The JSON response includes list-time metadata plus framework support, privacy compatibility, client requirements, constructor parameters, optional dependencies, and template references. Parameter metadata is derived from the recipe constructor signature or static source parsing; the command does not instantiate the recipe.

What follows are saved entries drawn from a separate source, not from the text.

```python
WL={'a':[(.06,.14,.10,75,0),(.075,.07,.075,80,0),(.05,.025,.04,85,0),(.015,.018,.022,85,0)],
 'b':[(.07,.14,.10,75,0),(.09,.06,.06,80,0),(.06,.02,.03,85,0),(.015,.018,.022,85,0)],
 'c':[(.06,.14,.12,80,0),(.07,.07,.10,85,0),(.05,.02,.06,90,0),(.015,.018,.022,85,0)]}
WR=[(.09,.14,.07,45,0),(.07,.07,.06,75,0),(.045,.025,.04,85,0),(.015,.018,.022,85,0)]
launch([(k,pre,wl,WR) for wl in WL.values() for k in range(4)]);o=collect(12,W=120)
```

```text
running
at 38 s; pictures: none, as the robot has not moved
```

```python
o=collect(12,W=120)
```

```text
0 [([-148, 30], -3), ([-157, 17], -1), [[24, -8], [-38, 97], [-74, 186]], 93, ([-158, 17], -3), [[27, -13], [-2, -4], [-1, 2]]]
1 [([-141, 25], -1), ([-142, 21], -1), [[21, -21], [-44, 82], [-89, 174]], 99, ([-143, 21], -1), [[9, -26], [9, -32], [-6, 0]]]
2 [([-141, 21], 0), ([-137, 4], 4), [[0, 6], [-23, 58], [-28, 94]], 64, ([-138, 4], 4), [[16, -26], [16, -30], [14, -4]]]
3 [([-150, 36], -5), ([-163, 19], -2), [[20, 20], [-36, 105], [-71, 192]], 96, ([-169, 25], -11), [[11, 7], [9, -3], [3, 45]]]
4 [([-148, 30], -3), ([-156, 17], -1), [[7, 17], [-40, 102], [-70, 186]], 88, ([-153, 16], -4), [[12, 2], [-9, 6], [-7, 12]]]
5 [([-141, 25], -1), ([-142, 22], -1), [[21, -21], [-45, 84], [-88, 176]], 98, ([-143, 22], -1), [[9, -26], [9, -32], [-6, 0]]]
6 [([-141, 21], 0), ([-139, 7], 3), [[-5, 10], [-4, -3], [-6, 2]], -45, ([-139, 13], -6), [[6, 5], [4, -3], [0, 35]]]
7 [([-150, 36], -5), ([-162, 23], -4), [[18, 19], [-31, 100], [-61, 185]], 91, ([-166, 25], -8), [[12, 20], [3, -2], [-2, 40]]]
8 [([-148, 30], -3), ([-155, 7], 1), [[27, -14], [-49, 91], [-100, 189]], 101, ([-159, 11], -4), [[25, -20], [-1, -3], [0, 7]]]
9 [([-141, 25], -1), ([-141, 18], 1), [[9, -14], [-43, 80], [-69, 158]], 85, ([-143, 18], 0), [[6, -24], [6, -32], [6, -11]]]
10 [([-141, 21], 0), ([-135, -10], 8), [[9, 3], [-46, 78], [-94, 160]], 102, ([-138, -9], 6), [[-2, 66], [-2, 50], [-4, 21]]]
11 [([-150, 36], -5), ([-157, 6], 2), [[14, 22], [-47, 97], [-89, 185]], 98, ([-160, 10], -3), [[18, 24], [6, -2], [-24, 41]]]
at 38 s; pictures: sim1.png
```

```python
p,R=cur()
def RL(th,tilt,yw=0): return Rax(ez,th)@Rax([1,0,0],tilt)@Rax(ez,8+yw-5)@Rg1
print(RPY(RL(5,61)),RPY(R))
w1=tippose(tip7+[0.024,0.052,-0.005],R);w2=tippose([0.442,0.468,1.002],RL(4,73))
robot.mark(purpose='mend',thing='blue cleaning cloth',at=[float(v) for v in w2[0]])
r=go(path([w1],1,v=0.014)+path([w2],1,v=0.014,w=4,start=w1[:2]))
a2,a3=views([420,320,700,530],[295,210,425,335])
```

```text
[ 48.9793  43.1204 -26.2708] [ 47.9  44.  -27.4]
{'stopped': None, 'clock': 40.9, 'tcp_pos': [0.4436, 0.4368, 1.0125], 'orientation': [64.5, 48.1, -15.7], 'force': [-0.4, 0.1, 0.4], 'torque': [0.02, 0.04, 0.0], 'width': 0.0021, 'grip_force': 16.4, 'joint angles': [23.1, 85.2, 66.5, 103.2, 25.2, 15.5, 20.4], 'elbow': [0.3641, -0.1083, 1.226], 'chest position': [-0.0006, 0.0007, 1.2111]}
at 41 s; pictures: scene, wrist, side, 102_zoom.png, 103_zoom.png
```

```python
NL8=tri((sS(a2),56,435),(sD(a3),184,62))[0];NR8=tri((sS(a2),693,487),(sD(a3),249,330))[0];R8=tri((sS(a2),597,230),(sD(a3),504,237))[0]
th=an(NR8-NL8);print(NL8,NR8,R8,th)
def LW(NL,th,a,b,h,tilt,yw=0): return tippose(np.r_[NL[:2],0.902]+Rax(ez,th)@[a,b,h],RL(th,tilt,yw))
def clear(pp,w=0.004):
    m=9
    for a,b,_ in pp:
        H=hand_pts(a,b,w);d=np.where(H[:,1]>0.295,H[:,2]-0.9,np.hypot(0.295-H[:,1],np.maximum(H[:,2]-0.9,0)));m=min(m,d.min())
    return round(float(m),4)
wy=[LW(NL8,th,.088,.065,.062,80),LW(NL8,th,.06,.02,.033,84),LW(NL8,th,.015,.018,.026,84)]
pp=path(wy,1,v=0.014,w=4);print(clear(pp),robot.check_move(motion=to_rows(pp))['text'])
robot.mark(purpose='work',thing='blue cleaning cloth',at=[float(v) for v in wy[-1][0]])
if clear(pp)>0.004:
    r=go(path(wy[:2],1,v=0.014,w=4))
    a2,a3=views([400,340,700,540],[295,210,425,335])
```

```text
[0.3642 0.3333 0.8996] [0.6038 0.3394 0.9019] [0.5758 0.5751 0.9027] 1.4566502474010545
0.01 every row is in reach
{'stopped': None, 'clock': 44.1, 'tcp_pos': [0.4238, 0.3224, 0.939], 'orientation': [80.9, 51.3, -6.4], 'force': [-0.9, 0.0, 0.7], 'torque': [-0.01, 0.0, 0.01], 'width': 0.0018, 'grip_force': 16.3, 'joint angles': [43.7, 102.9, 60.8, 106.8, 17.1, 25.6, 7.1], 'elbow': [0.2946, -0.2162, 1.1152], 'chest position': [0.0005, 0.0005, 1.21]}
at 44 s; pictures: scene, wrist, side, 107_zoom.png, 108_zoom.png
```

For recipes with a configurable parameter transfer type, text output reports the default state exchange and the transfer setting. For example, FedAvg reports state_exchange: full_model (default; params_transfer_type=FULL, supports FULL or DIFF) because the default transfer is the full model, but the recipe can be configured to send diffs.

Example JSON response:

{
  "schema_version": "1",
  "status": "ok",
  "exit_code": 0,
  "data": {
    "name": "fedavg-pt",
    "description": "FedAvg for PyTorch nn.Module models",
    "framework": "pytorch",
    "module": "nvflare.app_opt.pt.recipes.fedavg",
    "class": "FedAvgRecipe",
    "algorithm": "fedavg",
    "aggregation": "weighted_average",
    "state_exchange": "full_model",
    "privacy": [],
    "client_requirements": {
      "state_exchange": "full_model",
      "requires_training_script": true,
      "requires_per_site_config": true,
      "requires_site_list": false,
      "min_clients": {"required": true, "default": null}
    },
    "framework_support": ["pytorch"],
    "heterogeneity_support": ["horizontal"],
    "privacy_compatible": [],
    "parameters": [
      {
        "name": "min_clients",
        "type": "int",
        "required": true,
        "default": null,
        "kind": "keyword_only"
      }
    ],
    "optional_dependencies": ["pip install nvflare[PT]", "pip install torch"],
    "template_references": []
  }
}

Typical Workflow

nvflare recipe list is a discovery tool. A common workflow is:

nvflare recipe list --filter framework=pytorch --filter algorithm=fedavg
nvflare recipe show fedavg-pt --format json
python job.py --export --export-dir /tmp/nvflare/hello-pt
nvflare job submit -j /tmp/nvflare/hello-pt

nvflare recipe list replaces the deprecated nvflare job list_templates discovery flow for new examples and recipes.

JSON Output and Help

Use --schema for machine-readable command discovery:

nvflare recipe list --schema
nvflare recipe show --schema

The top-level CLI also supports JSON output mode:

nvflare recipe list --format json
nvflare recipe list --framework sklearn --format json
nvflare recipe list --filter framework=pytorch --filter state_exchange=full_model --format json
nvflare recipe show fedavg-pt --format json

Human-readable argument errors print help first, followed by the specific error. JSON mode prints only the JSON envelope.